Archive for the ‘Ken Brady’ Category
Friday, May 2nd, 2014
Friday, May 2nd, 2014
Karl pulled one drawer clean out. Bolts, a small screwdriver, wing nuts that should have been in the wing nut drawer, a ball bearing, and some tacks left over from paneling the den hit the floor. The ball bearing rolled under Madge’s Pinto. Something flashed from the empty slot where the drawer had been.
Karl set the drawer on the floor and bent down, hands on thighs, to peer into the hole. He moved a little to one side and again saw a flash. Could it be a broken piece of mirror? He reached in. His hand touched a cold smooth plane. Aha, he thought: it’s a mirror or piece of glass. Before he even finished the thought, he began to feel quite peculiar. His skin buzzed like the time he stuck his finger in the electrical outlet, then he was falling fast and headfirst, but after a moment of panic (during which he shut his eyes) he seemed to be at rest, on his feet, and unharmed. He opened his eyes.

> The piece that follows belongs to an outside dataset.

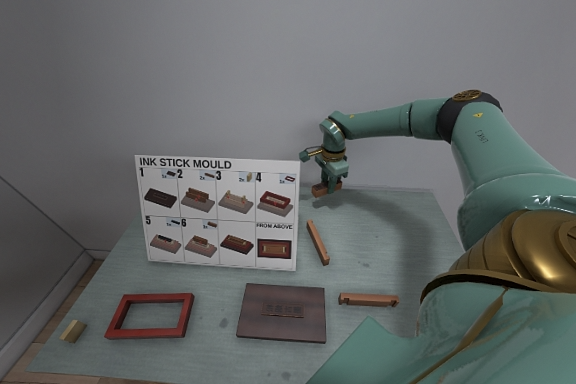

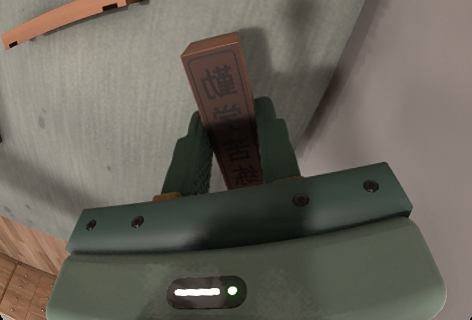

Something stood or crouched in front of him. Its face reminded him of a fish, although the texture of its skin said lobster, and tufts of tendrils around its mouth called to mind a sea anemone. The body gave a similarly chimeric impression; it had elements of arthropod, mammal, and reptile, although in places the shapes and textures were more reminiscent of the inorganic. Karl laughed weakly.
“This sculpture is the most far out I’ve ever seen!” he said, looking around for the artist.
The thing spoke, its voice a bubbling hiss. Karl screamed and turned to run, only to discover another of the creatures right behind him. It seized his arms and, after a while, he stopped screaming.
“You are most honored,” it burbled. “You are the human chosen to rule the earthly portion of the coming Eternal Empire. All others of your ilk will serve as your abject slaves. Rejoice!”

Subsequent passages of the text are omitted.